Craig Duvall, Vanderbilt University

Date: 

Thursday, January 14, 2021, 12:00pm

 

Precision Biologic Medicines for Vascular Transplant and Osteoarthritis

Craig L. Duvall
Cornelius Vanderbilt Professor and Director of Undergraduate Studies of Biomedical Engineering
Vanderbilt University

Abstract: The Duvall Advanced Therapeutics Laboratory (ATL) specializes in design and application of smart polymer-based technologies for: (1) intracellular delivery of biological drugs such as peptides and nucleic acids, (2) proximity-activated targeting of drugs to sites of inflammation and matrix remodeling, (3) long-term, “on-demand” drug release from localized depots. The ATL also has a budding interest in molecular design and chemistry of RNA therapeutics. Technologies developed in the ATL are tuned for improving the therapeutic index of existing drugs and/or to serve as enabling technologies for manipulation of intracellular targets currently considered to be “undruggable”. Our work is applied to a variety of disease applications, with the current talk focusing on recent advances for osteoarthritis and vascular transplant.

Bio: Dr.
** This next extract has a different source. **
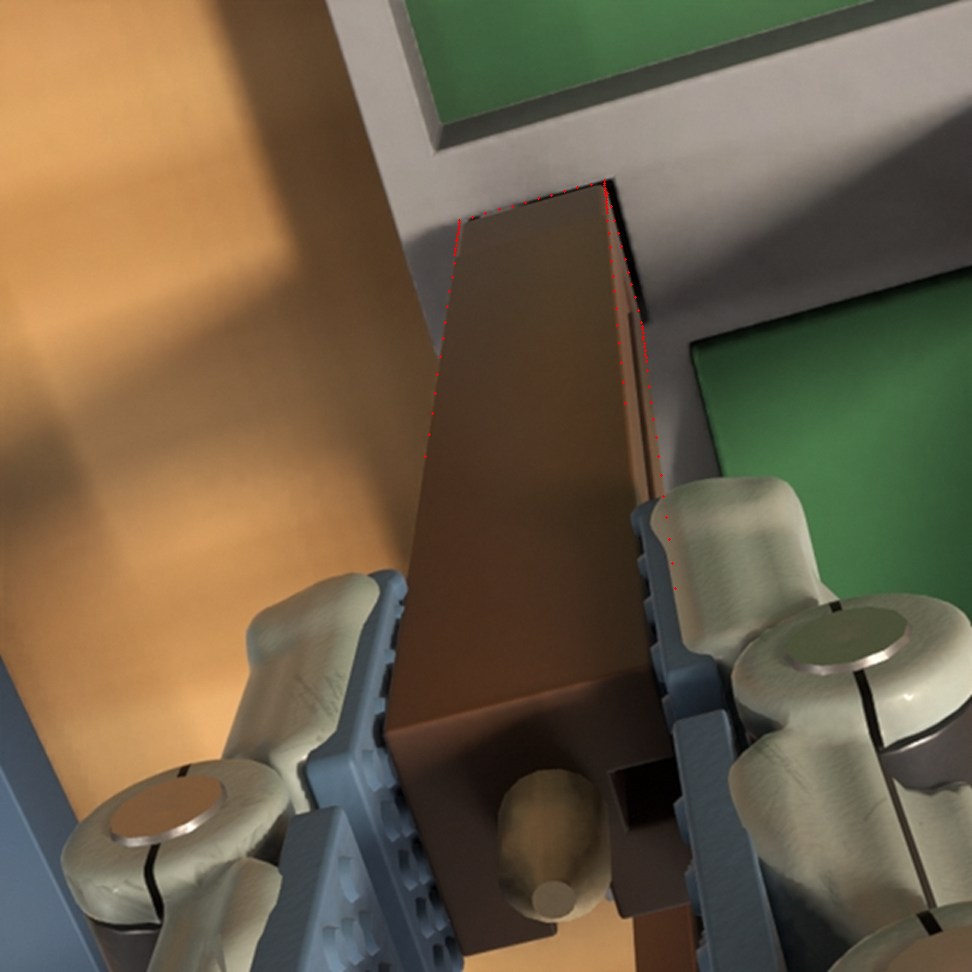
Craig L. Duvall is Cornelius Vanderbilt Professor and Director of Undergraduate Studies of Biomedical Engineering at Vanderbilt University. He completed his Ph.D. in BME at Georgia Tech and Emory University in 2007 under the guidance of Robert Guldberg, Ph.D. and W. Robert Taylor, M.D., Ph.D. His postdoc was in Bioengineering with Patrick Stayton and Allan Hoffman at the University of Washington through support from an NIH NRSA-funded postdoctoral fellowship. Based on these foundations, the Duvall Advanced Therapeutics Laboratory (ATL) was launched in the Vanderbilt Biomedical Engineering Department in 2010, and Dr. Duvall was promoted to Associate Professor in 2016, Professor in 2019, and Cornelius Vanderbilt Professor in 2019. Dr. Duvall's work has been recognized with several distinctions including the  Presidential Early Career Award for Scientists and Engineers (PECASE), NSF CAREER Award, Society for Biomaterials Young Investigator Award, Controlled Release Society Gene Delivery and Gene Editing Focus Group Young Investigator Award, Cellular and Molecular Bioengineering Young Innovator Award, AIMBE Fellow, BMES Fellow, and standing membership on the Gene and Drug Delivery NIH Study Section.